Common operational misconceptions

-Hammer- bhmccie at gmail.com
Fri Feb 17 15:46:13 UTC 2012


Well said. An American tragedy.

-Hammer-

"I was a normal American nerd"
-Jack Herer



On 2/17/2012 9:01 AM, Brandt, Ralph wrote:
> Hammer, you are at least 75% right.  You will get flamed and in most
> cases, the 35 year age is close to right.
>
> But then in Programming where I spent most of my IT time since Feb 1963,
> few current programmers have skills that they need to be really
> successful.  Same thing.
>
> It is the fault of the educational system like one school district here
> that teaches Alice, VB and then two days of C++ to High School Kids.
> Heck, they will fiddle with Alice on their own.  They need some exposure
> to one of the SQL's and how to build some tables, maybe a good script
> language, some command line on SQL+ and unix or PostgresSQL and linux if
> the school can't afford the unix licenses.
>
> The fun and games is more important than the substance and it goes into
> the colleges in spades.
>
> BTW, I am a school board member who votes 1:8 often on things.... But
> let me give you a perspective, one of the board members called Golf an
> "Essential Life Skill."  Maybe, but how about balancing a checkbook...
>
> Ralph Brandt
> Communications Engineer
> HP Enterprise Services
> Telephone +1 717.506.0802
> FAX +1 717.506.4358
> Email Ralph.Brandt at pateam.com
> 5095 Ritter Rd
> Mechanicsburg PA 17055
>
>
> -----Original Message-----
> From: -Hammer- [mailto:bhmccie at gmail.com]
> Sent: Friday, February 17, 2012 9:52 AM
> To: nanog at nanog.org
> Subject: Re: Common operational misconceptions
>
> Let me simplify that.
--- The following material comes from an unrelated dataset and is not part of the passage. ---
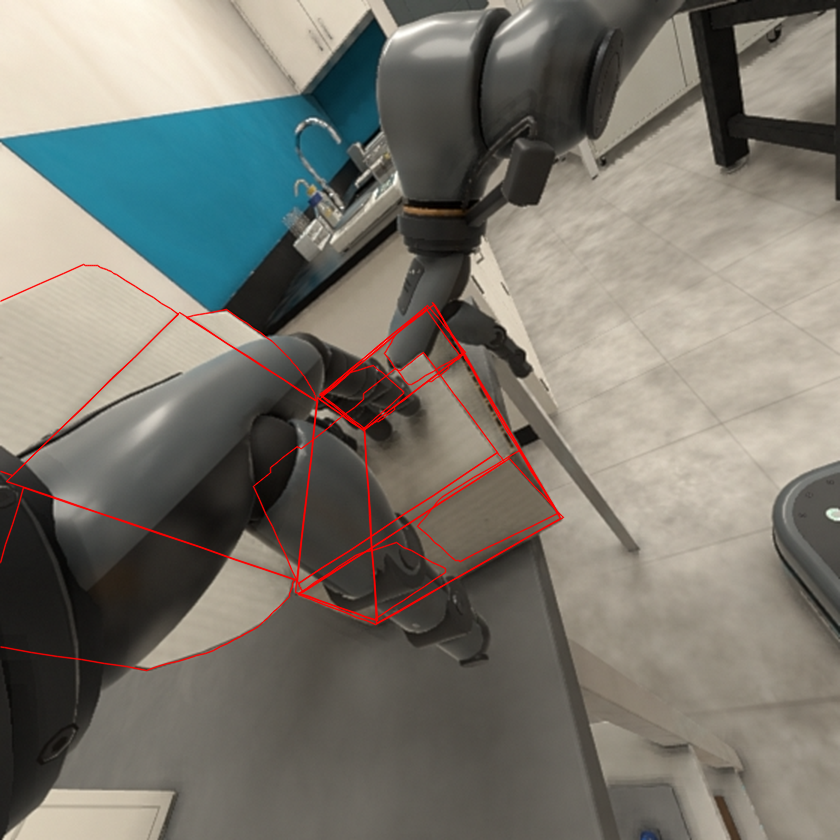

If you are over 35 you know how to troubleshoot.
>
> Yes, I'm going to get flamed. Yes, there are exceptions in both
> directions.
>
> -Hammer-
>
> "I was a normal American nerd"
> -Jack Herer
>
>
>
> On 2/17/2012 8:29 AM, Leo Bicknell wrote:
>> In a message written on Thu, Feb 16, 2012 at 08:50:11PM -1000, Paul
> Graydon wrote:
>>> At the same time, it's shocking how many network people I come across
>>> with no real grasp of even what OSI means by each layer, even if it's
>>> only in theory.  Just having a grasp of that makes all the world of
>>> difference when it comes to troubleshooting.  Start at layer 1 and
> work
>>> upwards (unless you're able to make appropriate intuitive leaps.) Is
> it
>>> physically connected? Are the link lights flashing? Can traffic route
> to
>>> it, etc. etc.
>> I wouldn't call it a "misconception", but I want to echo Paul's
>> comment.  I would venture over 90% of the engineers I work with
>> have no idea how to troubleshoot properly.  Thinking back to my own
>> education, I don't recall anyone in highschool or college attempting
>> to teach troubleshooting skills.  Most classes teach you how to
>> build things, not deal with them when they are broken.
>>
>> The basic skills are probably obvious to someone who might design
>> course material if they sat down and thought about how to teach
>> troubleshooting.  However, there is one area that may not be obvious.
>> There's also a group management problem.  Many times troubleshooting
>> is done with multiple folks on the phone (say, customer, ISP and
>> vendor).  Not only do you have to know how to troubleshoot, but how
>> to get everyone on the same page so every possible cause isn't
>> tested 3 times.
>>
>> I think all college level courses should include a "break/fix"
>> exercise/module after learning how to build something, and much of
> that
>> should be done in a group enviornment.